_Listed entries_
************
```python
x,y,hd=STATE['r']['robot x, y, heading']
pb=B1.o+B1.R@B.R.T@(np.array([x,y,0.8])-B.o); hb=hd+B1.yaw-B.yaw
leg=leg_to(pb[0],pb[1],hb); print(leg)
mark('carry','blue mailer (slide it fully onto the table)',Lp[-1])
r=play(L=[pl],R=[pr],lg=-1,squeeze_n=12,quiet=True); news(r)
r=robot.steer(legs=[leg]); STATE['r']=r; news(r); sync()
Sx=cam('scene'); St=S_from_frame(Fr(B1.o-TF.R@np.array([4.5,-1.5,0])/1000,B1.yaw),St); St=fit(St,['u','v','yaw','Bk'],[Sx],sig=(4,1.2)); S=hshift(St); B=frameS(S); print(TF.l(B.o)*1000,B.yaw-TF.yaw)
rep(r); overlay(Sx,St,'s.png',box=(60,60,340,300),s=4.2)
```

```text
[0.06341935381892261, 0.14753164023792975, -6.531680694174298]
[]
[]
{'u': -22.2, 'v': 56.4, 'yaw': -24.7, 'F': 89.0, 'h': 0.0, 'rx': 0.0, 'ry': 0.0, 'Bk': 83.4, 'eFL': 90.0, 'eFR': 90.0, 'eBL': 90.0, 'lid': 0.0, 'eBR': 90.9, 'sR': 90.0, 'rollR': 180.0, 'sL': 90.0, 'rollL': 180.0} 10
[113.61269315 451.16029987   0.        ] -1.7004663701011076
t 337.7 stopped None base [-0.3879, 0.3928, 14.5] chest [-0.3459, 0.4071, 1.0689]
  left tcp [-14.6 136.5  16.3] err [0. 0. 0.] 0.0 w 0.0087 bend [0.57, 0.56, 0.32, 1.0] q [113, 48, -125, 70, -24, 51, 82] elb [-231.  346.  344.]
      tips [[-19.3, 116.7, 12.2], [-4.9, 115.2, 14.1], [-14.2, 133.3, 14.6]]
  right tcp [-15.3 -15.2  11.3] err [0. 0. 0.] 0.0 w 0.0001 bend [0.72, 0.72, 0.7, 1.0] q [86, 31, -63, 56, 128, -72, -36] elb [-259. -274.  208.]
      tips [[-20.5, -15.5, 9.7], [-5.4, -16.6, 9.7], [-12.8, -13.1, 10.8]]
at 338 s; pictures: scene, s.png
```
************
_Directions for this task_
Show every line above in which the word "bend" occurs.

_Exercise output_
  left tcp [-14.6 136.5  16.3] err [0. 0. 0.] 0.0 w 0.0087 bend [0.57, 0.56, 0.32, 1.0] q [113, 48, -125, 70, -24, 51, 82] elb [-231.  346.  344.]
  right tcp [-15.3 -15.2  11.3] err [0. 0. 0.] 0.0 w 0.0001 bend [0.72, 0.72, 0.7, 1.0] q [86, 31, -63, 56, 128, -72, -36] elb [-259. -274.  208.]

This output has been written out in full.